Mom, I’m hungry! The coolness of the evening Sea of garlic It aroused the children’s desire for the classic tour through the ‘centre’ (if the term is appropriate) of the city. But we were many, and my mother tried to delay fulfilling this request so that the family expenses would not escalate too much.
My ability to persist was very similar to what I developed years later in my journalism career, so I decided to change my goal: Dad, I’m hungry! I tried to see if I had better luck. After three attempts (they could have been more, sorry for the inaccuracy due to the time that had passed) and several tugs on the hem of his jacket, my father turned his head towards us and said with obvious hurt: “Let’s see, Andres, go home and get a roll of bread for your brother, he’s hungry.” My face, a mixture of smile and disappointment, was in sync with my claim: “But I’m hungry for alfajores!”.
I can remember my parents and siblings laughing at the youngest event as if it were today.just like the smell of chocolate wafting from El Cafetal, an old establishment that sells coffee, chocolate and of course the most delicious alfajores in the city, run by a wonderful Basque couple (like my parents) who have already become family friends, after many years of summers in the same place. While his wife was taking care of the shop, Don Peña was busy making little things by weaving wire with his four-fingered hands, which added mystery to my childish wonder. That, and the inevitable cigar, which never seemed to end between his lips.

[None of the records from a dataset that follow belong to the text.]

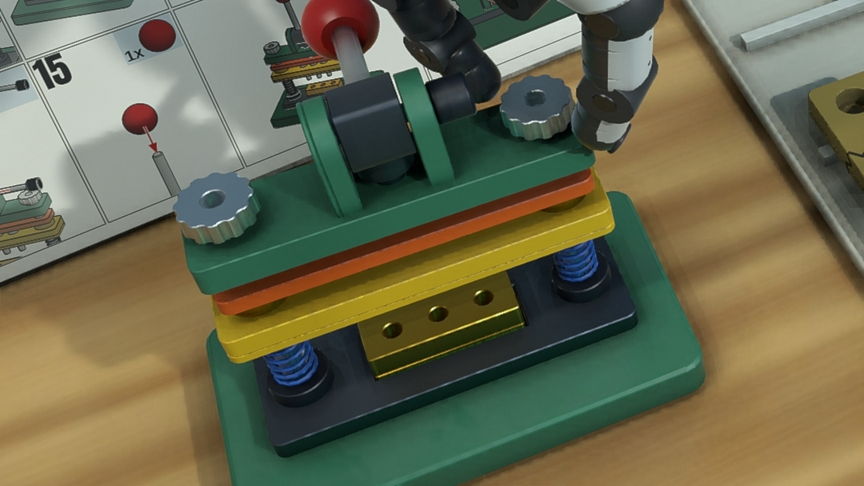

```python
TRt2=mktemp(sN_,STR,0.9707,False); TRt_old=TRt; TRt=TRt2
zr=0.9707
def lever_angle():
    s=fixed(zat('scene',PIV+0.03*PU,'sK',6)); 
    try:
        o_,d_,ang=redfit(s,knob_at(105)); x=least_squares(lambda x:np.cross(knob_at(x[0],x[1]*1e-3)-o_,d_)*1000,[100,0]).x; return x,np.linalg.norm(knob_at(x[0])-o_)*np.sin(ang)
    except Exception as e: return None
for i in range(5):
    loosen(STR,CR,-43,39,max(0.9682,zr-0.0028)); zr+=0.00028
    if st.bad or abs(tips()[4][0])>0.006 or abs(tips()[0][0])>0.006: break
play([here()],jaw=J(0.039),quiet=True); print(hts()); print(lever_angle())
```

I don’t know if this happens to them, but Often my sense of smell reacts to the stimuli of certain scents that transport me directly to somewhat distant places and times.This makes me feel right there. Especially, of course, when it comes to pleasant sensations or memories. Chocolate, or more precisely alfajores with this taste, is one of them. Look how it was the day I was diagnosed with diabetes (don’t ask how long ago), after coming out of the crisis, the first thing I thought of, as I struggled, was that I couldn’t eat any more Alfajores!
Every time I go to a beach in Buenos Aires when the weather gets warmer, there is a fragrance in the grasses growing in the sand, mixed with the heat, that takes me back to those places, those years. And the sea, of course. Could it be rock salt, iodine, or traces of a hunter’s prey? I don’t know, but I felt the same thing again over the long weekend Blue sea.
This is not the only thing. Five months ago we moved to DC, after nearly 30 years in Martinez. After the typical strains of these seismic movements, The smell of some trees brought me back to the neighborhood. Also in Belgrano, lemon trees brighten our lives in the spring.
I was thinking about those mysterious feelings that make us feel nostalgic and the desire to relive those moments and at the same time frustration with the impossible, when the news shook me.
I was thinking about those mysterious feelings that make us feel nostalgic and the desire to relive those moments and at the same time frustration with the impossible. When the news shook me: Joaquín Sabina, the eternal rebel, the most well-born Andalusian in Madrid, felt that the time had come to retire from the stage.. Who left Úbeda, Gian, when he was very young to settle in the capital and wrote, first, that if death came to him, do not wake him because in Madrid “there is no place for anyone,” and then he corrected himself and cried out, in the same verses, “Here I have lived, here I want to stay.”
And who claims this in Comala, the unreal city where the protagonist of the novel is located “Pedro Paramo”The wonderful novel he wrote Juan RulfoHe goes back looking for his father and finds a ghost town, he gets that “You shouldn’t try to go back to the place where you were happy.”. An unambiguous indication that it is better to stay with the illusion and not try to return to a place that no longer exists. because We, who at that time, were no longer what we were.